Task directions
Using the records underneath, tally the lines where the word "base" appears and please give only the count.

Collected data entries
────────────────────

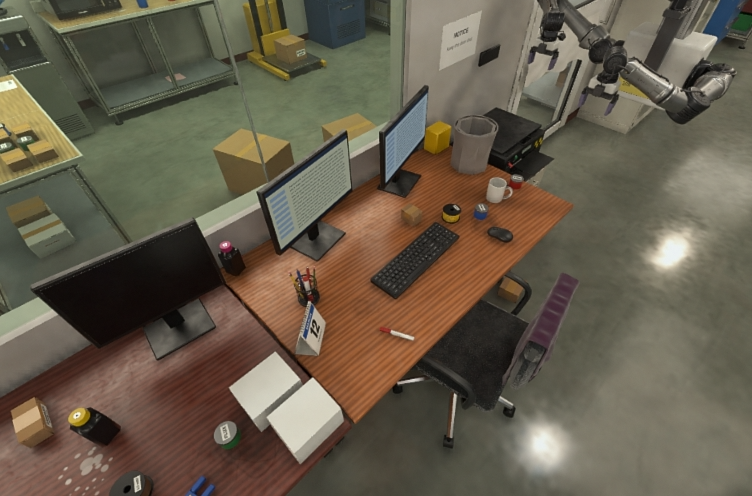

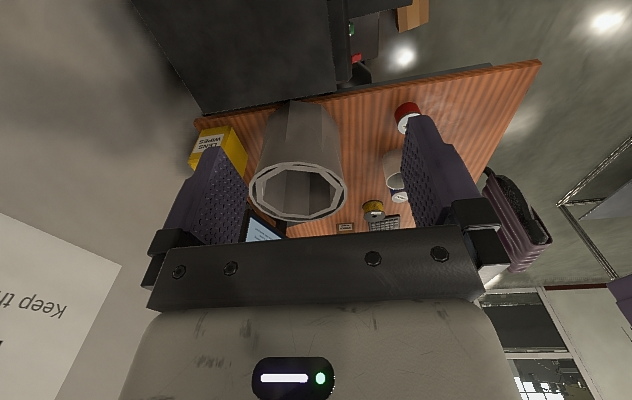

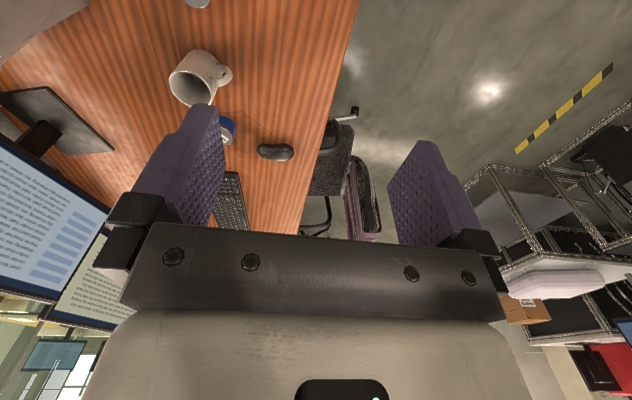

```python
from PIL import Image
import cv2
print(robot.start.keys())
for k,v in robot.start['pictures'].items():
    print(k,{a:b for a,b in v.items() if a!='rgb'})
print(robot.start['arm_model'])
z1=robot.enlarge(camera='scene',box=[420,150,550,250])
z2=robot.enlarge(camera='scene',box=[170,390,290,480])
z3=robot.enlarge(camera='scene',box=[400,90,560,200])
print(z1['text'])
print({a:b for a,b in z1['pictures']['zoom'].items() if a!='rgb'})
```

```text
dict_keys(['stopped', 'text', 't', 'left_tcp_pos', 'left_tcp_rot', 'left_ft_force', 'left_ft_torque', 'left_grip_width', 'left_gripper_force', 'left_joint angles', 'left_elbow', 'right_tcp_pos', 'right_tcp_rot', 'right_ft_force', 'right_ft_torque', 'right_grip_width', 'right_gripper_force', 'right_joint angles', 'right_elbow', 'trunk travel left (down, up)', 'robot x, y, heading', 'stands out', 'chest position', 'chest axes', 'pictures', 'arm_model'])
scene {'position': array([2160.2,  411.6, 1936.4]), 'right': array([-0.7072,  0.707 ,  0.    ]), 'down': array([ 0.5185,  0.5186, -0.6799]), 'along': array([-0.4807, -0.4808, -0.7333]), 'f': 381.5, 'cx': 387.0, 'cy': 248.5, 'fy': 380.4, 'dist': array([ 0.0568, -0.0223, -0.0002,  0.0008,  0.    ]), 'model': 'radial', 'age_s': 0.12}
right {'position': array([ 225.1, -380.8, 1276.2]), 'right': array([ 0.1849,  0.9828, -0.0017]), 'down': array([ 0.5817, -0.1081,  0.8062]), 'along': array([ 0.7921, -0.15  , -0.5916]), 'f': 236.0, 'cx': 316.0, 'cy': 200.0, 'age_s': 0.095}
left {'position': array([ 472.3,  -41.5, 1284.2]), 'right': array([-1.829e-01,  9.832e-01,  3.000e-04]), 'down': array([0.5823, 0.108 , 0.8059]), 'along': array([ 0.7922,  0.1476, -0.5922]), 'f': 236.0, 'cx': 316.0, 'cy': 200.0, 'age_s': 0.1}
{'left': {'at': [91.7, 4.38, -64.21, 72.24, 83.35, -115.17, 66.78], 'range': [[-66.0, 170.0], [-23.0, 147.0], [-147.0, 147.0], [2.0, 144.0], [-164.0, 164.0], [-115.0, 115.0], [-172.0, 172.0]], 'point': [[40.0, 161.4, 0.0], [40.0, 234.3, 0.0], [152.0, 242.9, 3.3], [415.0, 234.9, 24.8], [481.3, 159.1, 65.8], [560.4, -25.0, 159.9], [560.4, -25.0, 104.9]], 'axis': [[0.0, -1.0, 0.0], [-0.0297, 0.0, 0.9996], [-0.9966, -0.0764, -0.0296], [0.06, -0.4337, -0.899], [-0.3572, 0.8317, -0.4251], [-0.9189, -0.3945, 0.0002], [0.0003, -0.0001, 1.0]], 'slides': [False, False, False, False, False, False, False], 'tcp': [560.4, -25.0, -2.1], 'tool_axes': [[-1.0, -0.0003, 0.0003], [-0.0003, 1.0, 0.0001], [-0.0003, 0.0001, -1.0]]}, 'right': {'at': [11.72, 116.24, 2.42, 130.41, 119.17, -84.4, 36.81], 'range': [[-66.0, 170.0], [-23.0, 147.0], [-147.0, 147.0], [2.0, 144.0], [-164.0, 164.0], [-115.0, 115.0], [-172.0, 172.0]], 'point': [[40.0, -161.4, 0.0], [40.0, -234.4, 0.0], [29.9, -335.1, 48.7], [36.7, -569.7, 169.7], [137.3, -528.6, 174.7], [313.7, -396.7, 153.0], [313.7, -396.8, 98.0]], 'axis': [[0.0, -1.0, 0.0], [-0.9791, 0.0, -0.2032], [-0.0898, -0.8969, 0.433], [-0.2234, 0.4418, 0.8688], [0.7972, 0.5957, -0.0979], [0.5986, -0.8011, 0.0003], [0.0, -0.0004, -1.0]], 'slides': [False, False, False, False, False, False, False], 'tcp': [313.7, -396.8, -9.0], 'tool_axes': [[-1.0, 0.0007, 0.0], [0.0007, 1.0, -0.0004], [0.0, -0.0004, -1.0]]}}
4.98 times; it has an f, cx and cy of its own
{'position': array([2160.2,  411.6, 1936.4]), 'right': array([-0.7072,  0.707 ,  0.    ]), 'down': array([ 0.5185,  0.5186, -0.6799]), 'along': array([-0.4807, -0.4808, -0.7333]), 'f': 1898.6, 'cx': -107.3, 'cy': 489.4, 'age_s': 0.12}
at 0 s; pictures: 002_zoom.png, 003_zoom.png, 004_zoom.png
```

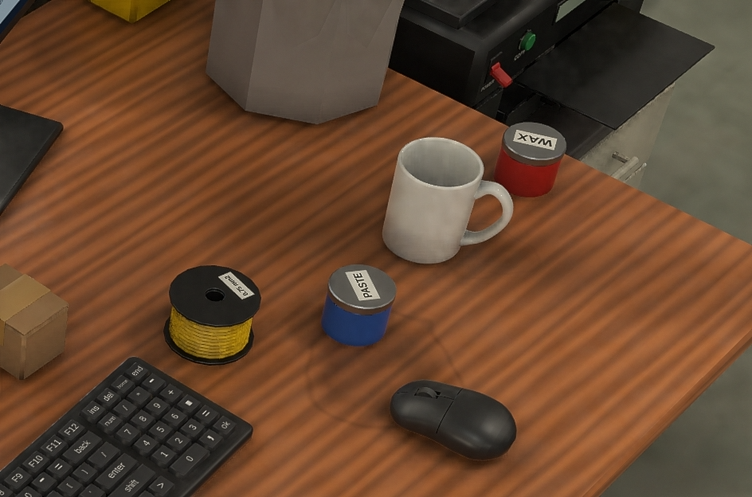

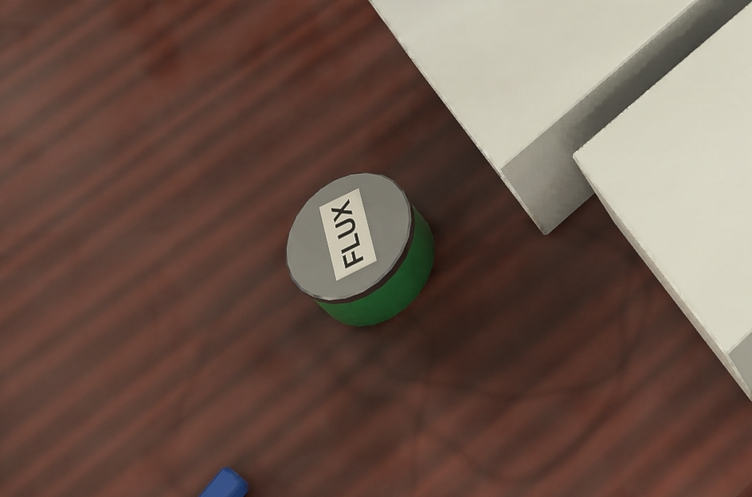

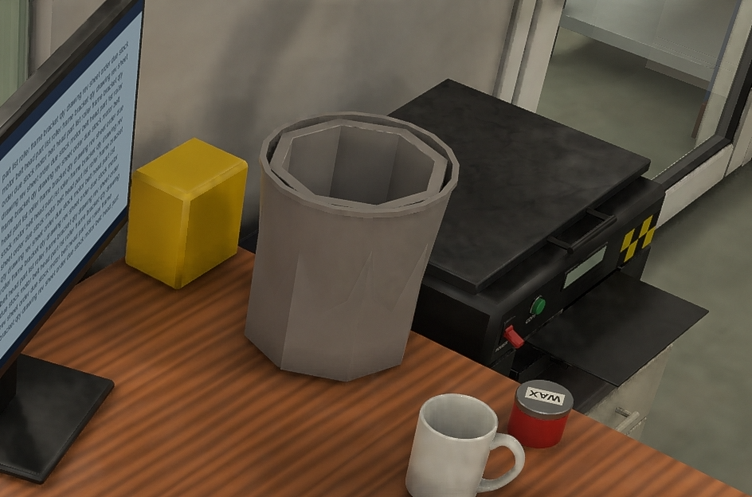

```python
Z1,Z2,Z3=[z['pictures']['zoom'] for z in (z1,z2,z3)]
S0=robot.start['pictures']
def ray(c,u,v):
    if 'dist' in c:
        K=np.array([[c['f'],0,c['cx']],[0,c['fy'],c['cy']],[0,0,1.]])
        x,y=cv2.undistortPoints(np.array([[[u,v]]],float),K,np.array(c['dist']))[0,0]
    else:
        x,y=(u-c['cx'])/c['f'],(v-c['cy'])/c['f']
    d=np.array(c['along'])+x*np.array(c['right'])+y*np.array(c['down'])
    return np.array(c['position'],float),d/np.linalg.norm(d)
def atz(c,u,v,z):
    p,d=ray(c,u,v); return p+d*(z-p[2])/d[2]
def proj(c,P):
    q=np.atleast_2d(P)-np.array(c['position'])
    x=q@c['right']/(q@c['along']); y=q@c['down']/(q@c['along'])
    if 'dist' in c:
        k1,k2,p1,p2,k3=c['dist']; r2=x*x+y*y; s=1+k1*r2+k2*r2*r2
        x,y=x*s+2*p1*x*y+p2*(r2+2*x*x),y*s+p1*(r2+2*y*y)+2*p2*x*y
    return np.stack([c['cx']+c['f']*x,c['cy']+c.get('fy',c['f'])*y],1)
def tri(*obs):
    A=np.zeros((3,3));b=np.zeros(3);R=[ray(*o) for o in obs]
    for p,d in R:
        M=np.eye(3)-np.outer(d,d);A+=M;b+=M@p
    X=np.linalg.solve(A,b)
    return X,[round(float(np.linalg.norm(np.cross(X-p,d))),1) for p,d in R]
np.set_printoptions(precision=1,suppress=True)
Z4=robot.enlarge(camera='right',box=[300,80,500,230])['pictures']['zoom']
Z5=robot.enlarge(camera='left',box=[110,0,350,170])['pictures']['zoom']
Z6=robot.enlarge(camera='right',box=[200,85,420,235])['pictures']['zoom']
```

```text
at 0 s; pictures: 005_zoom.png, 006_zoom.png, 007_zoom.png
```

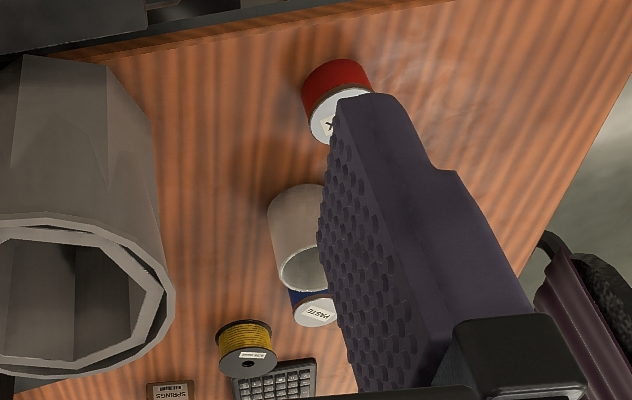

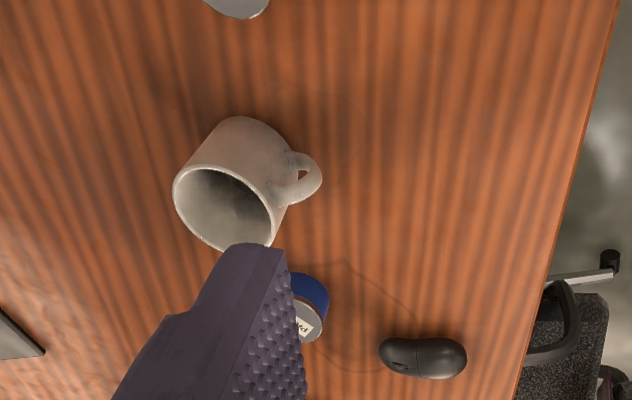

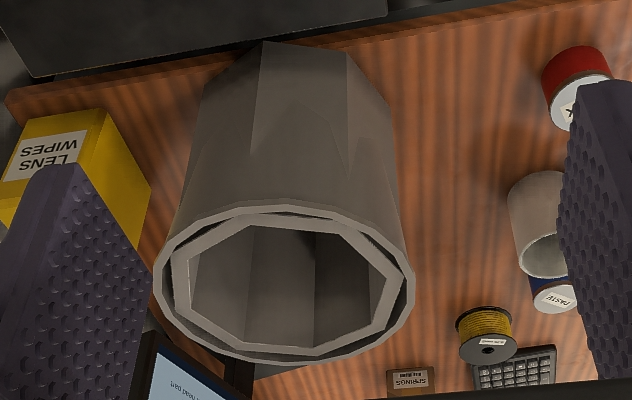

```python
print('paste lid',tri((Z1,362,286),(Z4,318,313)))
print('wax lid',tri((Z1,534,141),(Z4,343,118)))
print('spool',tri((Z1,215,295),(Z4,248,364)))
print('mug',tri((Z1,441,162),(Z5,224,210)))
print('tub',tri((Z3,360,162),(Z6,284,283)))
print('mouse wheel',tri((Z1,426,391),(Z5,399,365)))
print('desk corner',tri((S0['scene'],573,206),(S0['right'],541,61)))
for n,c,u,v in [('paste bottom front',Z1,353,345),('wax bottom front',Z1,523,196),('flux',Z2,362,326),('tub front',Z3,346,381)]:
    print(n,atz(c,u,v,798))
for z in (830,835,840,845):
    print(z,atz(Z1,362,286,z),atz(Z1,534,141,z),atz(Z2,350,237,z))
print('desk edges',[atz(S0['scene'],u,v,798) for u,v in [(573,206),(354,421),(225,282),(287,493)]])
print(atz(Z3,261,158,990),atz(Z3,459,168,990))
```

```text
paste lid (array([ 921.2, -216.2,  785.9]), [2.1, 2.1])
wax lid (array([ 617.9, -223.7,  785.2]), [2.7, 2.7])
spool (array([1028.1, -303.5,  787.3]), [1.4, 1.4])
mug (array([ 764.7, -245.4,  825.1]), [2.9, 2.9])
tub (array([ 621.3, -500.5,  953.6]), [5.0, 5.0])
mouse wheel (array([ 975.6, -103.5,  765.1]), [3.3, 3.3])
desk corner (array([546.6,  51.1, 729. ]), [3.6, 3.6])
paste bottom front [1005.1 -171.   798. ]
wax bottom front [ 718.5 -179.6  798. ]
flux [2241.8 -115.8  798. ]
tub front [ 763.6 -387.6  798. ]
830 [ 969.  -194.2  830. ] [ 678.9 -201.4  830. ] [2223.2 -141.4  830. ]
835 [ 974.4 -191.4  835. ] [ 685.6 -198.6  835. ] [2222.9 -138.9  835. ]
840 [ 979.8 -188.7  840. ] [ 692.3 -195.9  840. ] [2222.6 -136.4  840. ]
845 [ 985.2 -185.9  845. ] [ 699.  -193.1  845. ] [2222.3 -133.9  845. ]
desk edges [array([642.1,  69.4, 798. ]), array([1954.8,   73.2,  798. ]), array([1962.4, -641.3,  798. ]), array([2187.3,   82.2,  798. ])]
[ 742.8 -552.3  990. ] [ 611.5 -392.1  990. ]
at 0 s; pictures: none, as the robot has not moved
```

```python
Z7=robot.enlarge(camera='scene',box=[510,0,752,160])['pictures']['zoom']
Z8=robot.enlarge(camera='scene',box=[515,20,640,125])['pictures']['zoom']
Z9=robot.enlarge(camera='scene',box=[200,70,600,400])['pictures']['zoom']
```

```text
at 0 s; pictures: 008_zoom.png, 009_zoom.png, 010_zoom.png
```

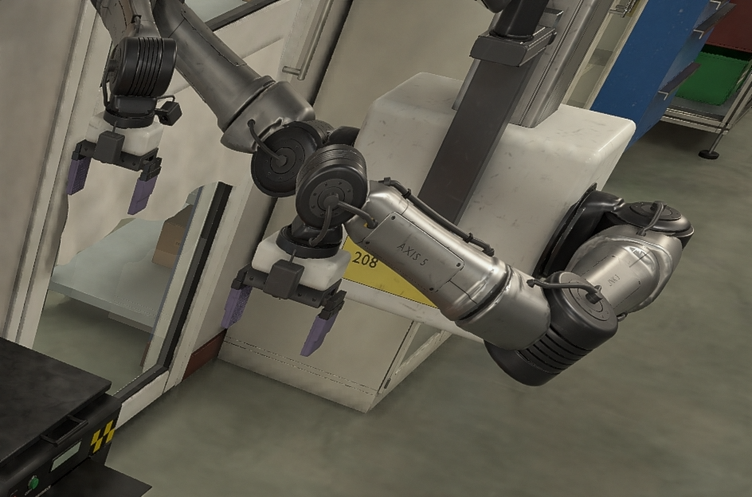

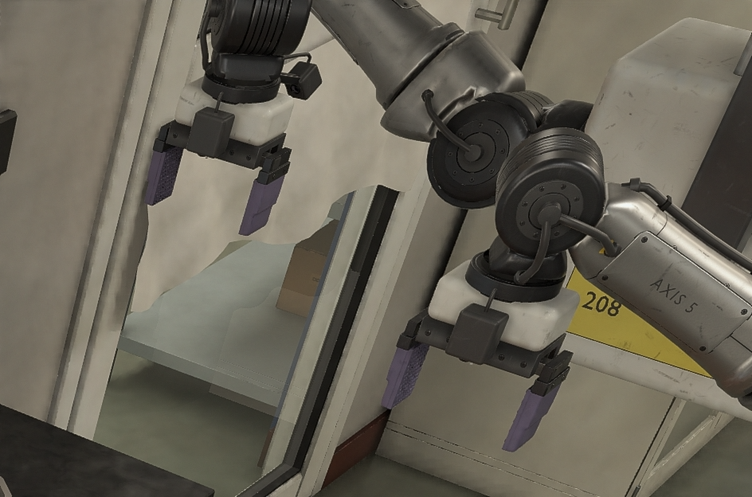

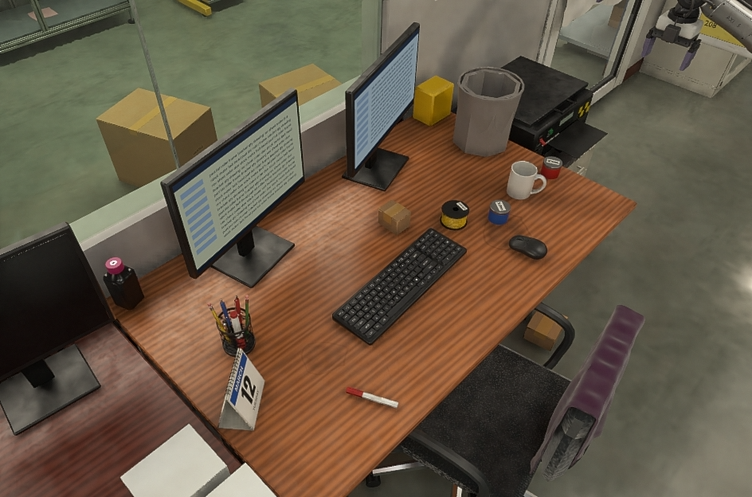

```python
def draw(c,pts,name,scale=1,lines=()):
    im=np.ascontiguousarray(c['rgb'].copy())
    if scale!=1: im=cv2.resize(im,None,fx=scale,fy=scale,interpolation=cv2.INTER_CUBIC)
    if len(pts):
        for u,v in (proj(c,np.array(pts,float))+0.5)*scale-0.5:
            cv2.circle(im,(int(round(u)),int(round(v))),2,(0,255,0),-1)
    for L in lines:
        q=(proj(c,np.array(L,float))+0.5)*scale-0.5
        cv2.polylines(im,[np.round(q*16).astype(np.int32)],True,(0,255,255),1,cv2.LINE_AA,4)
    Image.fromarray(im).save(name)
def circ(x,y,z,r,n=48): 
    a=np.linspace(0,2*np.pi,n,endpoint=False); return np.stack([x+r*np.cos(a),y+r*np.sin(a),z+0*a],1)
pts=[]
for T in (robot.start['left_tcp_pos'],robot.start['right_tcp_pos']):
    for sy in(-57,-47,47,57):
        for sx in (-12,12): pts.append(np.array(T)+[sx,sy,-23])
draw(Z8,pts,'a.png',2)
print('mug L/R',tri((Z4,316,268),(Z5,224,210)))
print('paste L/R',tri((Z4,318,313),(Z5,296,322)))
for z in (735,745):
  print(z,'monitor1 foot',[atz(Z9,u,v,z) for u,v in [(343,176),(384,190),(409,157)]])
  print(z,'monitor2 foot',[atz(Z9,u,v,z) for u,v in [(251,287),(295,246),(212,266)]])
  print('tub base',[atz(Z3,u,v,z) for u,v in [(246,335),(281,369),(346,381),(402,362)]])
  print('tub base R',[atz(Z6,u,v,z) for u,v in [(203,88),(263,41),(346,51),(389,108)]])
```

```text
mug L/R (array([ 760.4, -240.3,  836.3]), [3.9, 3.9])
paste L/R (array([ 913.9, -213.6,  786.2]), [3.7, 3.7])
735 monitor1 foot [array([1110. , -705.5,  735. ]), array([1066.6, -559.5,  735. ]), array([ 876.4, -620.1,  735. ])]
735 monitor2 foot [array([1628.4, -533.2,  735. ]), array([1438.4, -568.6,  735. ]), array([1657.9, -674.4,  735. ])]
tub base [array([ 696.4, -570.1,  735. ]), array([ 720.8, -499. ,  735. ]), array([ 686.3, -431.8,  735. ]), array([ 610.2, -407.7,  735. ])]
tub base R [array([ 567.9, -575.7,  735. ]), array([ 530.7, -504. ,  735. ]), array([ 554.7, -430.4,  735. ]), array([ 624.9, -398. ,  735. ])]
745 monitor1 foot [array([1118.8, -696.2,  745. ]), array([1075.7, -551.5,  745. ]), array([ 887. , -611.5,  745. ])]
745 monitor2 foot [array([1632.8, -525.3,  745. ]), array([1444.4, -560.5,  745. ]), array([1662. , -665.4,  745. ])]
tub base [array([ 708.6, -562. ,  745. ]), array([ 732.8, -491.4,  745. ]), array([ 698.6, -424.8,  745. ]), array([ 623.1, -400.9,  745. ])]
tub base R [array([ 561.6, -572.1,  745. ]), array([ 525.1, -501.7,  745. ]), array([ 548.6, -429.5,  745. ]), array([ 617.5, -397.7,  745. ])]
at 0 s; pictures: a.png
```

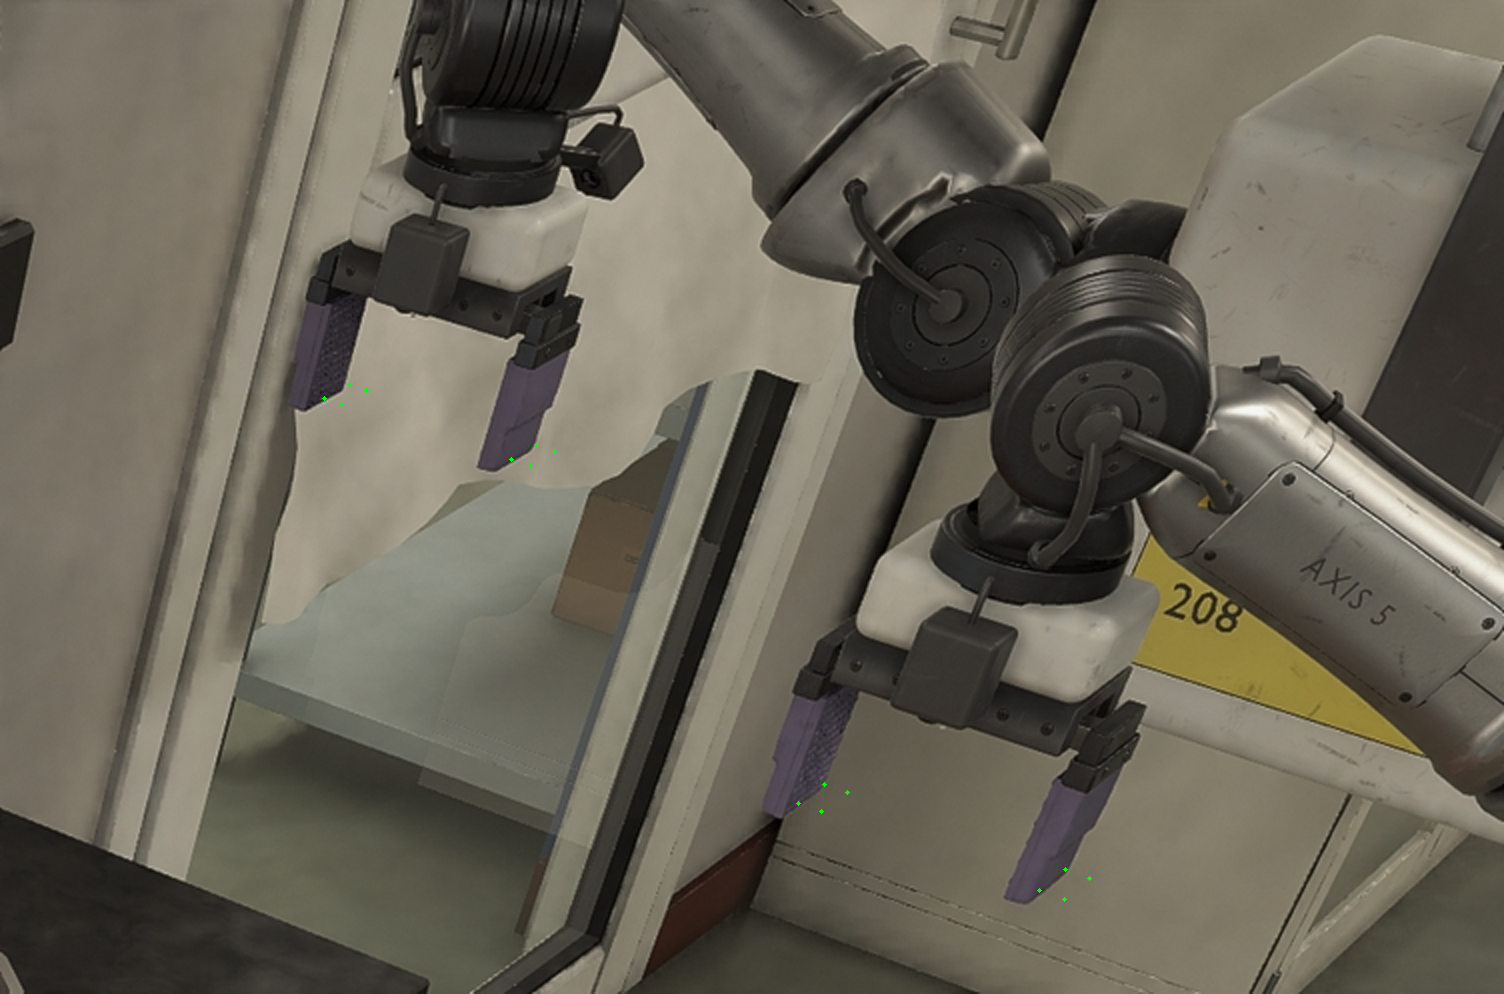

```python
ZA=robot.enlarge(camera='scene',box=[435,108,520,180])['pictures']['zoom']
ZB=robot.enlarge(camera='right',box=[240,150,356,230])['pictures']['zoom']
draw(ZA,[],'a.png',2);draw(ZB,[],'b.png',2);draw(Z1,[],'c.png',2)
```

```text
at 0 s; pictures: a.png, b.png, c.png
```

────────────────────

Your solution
6